Compare this to the definition of over and you can see how it looks and feels almost exactly the same.

over :: Lens s a -> (a -> a) -> s -> s
over ln f = runIdentity . ln (Identity . f)

We’ll explain how this relates to Lenses in more detail in a followup article, but for now let’s move on to foldMapDefault.

Implementing foldMapDefault

This part is very hard to understand, so be careful.

If we compare the type of foldMapDefault with traverse we can yet again see some similarity.

foldMapDefault :: (Traversable t, Monoid m) => (a -> m) -> t a -> m
traverse :: (Traversable t, Applicative f) => (a -> f b) -> t a -> f (t b)

The difference from fmapDefault is that now we need a way to convert each element of the Traversable to a Monoid.

We will use the Const applicative here, which as it so happens also defines a Monoid instance.

foldMapDefault :: (Traversable t, Monoid m) => (a -> m) -> t a -> m
foldMapDefault f x = _

As previously we can only use traverse together with a function a -> f b, but we have a -> m, where by using Const we can do the m -> f b.

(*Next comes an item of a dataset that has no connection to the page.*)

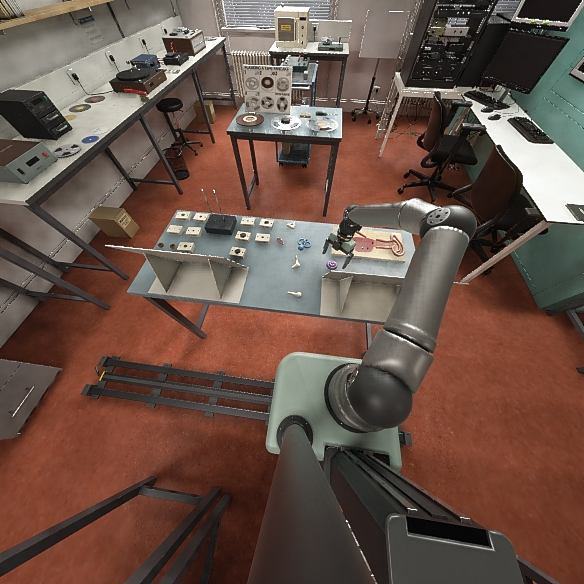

foldMapDefault :: (Traversable t, Monoid m) => (a -> m) -> t a -> m
foldMapDefault f x = traverse (Const . f) x

Again we’re faced with the problem of having Const m (t b) instead of m, which can be solved using getConst.

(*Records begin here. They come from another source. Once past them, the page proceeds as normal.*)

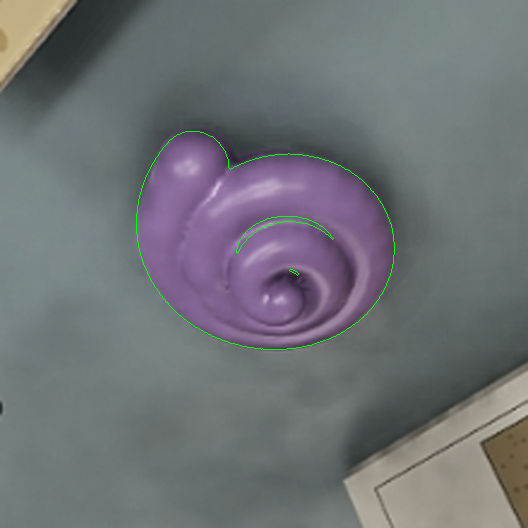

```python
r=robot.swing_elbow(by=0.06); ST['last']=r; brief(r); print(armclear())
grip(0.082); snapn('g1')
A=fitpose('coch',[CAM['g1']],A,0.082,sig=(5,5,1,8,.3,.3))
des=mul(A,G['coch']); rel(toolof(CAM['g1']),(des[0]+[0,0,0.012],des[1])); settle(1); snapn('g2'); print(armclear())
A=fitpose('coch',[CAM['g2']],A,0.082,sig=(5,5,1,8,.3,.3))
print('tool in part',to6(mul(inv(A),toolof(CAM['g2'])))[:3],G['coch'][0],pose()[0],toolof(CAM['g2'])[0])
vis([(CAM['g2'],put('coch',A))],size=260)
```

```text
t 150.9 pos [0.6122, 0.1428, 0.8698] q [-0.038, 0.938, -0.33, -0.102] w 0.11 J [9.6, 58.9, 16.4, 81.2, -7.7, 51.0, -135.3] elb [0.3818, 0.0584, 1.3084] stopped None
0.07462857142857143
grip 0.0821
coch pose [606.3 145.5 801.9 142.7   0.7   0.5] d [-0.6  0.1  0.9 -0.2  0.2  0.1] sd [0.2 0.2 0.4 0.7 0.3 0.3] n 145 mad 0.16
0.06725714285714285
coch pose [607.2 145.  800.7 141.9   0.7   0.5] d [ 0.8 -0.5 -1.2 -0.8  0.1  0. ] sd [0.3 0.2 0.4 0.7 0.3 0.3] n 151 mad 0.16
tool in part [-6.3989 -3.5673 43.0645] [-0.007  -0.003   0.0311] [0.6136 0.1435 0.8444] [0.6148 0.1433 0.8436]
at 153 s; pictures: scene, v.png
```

foldMapDefault :: (Traversable t, Monoid m) => (a -> m) -> t a -> m
foldMapDefault f x = getConst $ traverse (Const . f) x

And a point free version.

foldMapDefault :: (Traversable t, Monoid m) => (a -> m) -> t a -> m
foldMapDefault f = getConst . traverse (Const . f)

This is also very similar to one of the functions Lens provides, in particular view.

view :: Lens s a -> s -> a
view ln = getConst . ln Const

Implementing Functor and Foldable with Traversable

Now that we understand how both fmapDefault and foldMapDefault work, we can use them to define a Functor and a Foldable instance for any Traversable we might have.

We can test this out by defining a simple list type.

data List a = Nil
            | Cons a (List a)
            deriving Show

instance Functor List where
    fmap = fmapDefault

instance Foldable List where
    foldMap = foldMapDefault

instance Traversable List where
    traverse _ Nil = pure Nil
    traverse f (Cons x xs) = fmap Cons (f x) <*> traverse f xs

We used fmap = fmapDefault and foldMap = foldMapDefault to define our Functor and Foldable instances, which is all made possible by also having a Traversable instance. Let’s test this out to make sure it works!

λ> traverse (\x -> Just (x + 1)) (Cons 1 (Cons 2 (Cons 3 Nil)))
Just (Cons 2 (Cons 3 (Cons 4 Nil)))
λ> fold (Cons "hello" (Cons "world" Nil))
"helloworld"
λ> fmap (+1) (Cons 1 (Cons 2 (Cons 3 Nil)))
Cons 2 (Cons 3 (Cons 4 Nil))

It might be a surprising, but everything works as it is supposed to.